Showing posts with label hassle. Show all posts
Showing posts with label hassle. Show all posts

Friday, July 11, 2008

Fixed-Point Arithmetic with Verilog

I'm doing a bit of hardware RTL at the minute, which is a change from my usual testbench code. I'm trying to implement a datapath using fixed-point arithmetic and I'm finding that verilog is not helping me as much as I thought it would. And I've come to realise something...

Fixed-point arithmetic in verilog is broken. And that makes me sad.

Representation

First things first. Let's try to represent a fixed-point number in verilog. What about a vector of bits? Cool, let's say we'll represent our fixed point numbers in N bits:

We'll allow M bits for the integer part and F for the fractional (and, of course, M+F = N).
reg [M+F-1:0] my_number;
OK, so far so good. This is not too self-documenting though - how can you tell that this is a fixed-point number? And where is its binary point? Even worse, you can't tell verilog that the number is supposed to be fixed-point - it doesn't even have a fixed-point 'type'.

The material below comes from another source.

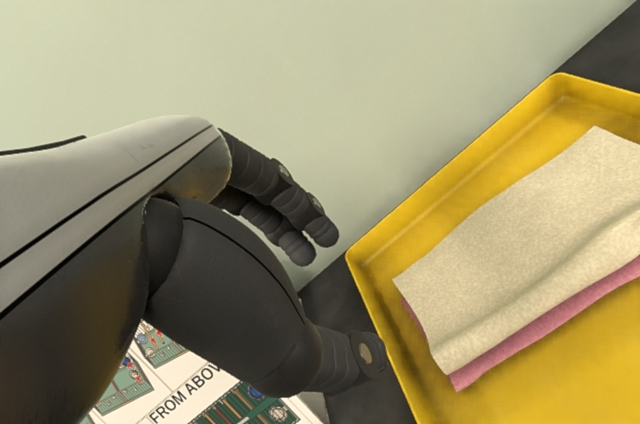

Another way is to signal a fixed-point number by having the fractional bits have negative indexes:
reg [M-1:-F] my_number;
For example, an M=1 and F=4 number's vector would be indexed [0:-4]. In this case, we can decree that the binary point is always between indexes 0 and -1, and that any vectors declared with negative indices is a floating point number. This also has the nice property that the value of each bit in the vector is 2index, just like the integer representation.

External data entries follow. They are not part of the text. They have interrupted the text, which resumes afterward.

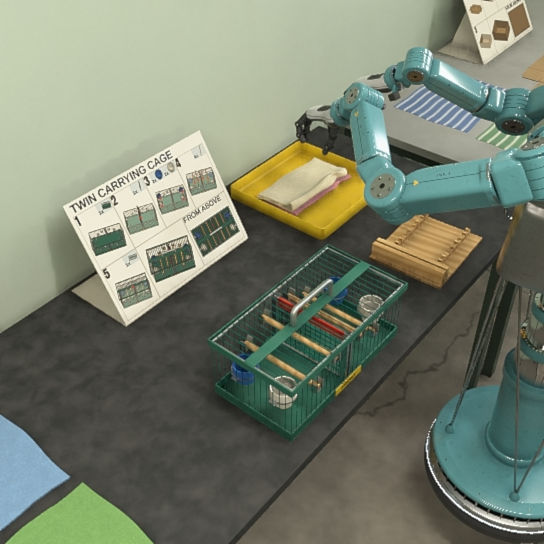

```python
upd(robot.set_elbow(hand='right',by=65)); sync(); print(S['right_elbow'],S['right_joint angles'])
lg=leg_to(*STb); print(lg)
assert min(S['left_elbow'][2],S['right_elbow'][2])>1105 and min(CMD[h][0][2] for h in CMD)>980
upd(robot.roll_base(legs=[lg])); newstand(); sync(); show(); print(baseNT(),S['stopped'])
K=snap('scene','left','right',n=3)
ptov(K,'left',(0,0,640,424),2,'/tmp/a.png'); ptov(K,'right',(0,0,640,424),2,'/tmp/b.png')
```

It's just bookkeeping, though. Nomatter how we spin it, we can't really get verilog to help us out with our fixed-point numbers. For example, say we wanted to add a 1.4 number to a 2.5 - (we'd expect a 3.5 result...):
reg [0:-4] a;
reg [1:-5] b;
reg [3:-5] c;

always @(*) begin
// c = a + b; // this won't line up the binary points for us
c = {a, 1'b0} + b; // we have to make sure that the binary points line up ourselves
end

In this case, Verilog won't line up the binary points for us, it'll line the vectors up LSB to LSB. We're left to make sure that we pad whichever vector to line up the binary points.

Display

Since we can't tell verilog we're working with fixed-point numbers, they're not going to be displayed correctly. Any $displays in the testbench are going to display integers. "But wait!", I hear you say - sure couldn't you just write a function to properly display your fixed-point numbers? Not easily. Functions can't be parameterised (as fair as I'm aware), so you'll have to write conversion functions for each different size of fixed-point number to be displayed. The reason is because slices of vectors must have constant expressions: you can writemy_number[-1:F] if F is a parameter, but not if F is a variable.

In a waveform viewer, our fixed-point numbers are going to be displayed as integers as well. Unless we write expressions (in SimVision, anyway) to convert them.

So, What Now?

To recap, you can't easily work with fixed-point numbers in verilog. Verilog can't help with lining up the binary point for arithmetic, and fixed-point numbers are display incorrectly both in $displays and in waveform viewers.

Should verilog support fixed-point arithmetic? Could you do something with structs and operator overloading in SystemVerilog? (Maybe not for synthesis). It turns out that I don't have solutions or recommendations for any of this, so this was just a rant. Sorry about that...

All this does mean that a lot of the high-level datapath design must be done in Matlab or whatever. I hope Matlab has fixed-point libraries...



An Aside: Text Macros

Why do none of my simulators happily accept the following?

`define two_lsbs(a) a[1:0]
module mess();
reg [3:0] some_vector;
initial begin
$display( "%b", `two_lsbs(some_vector) ); // OK
$display( "%b", `two_lsbs(5) ); // broken
end
endmodule

When you go to use this, simulators complain about unmatched parenthesis when a numeric literal is supplied. Why?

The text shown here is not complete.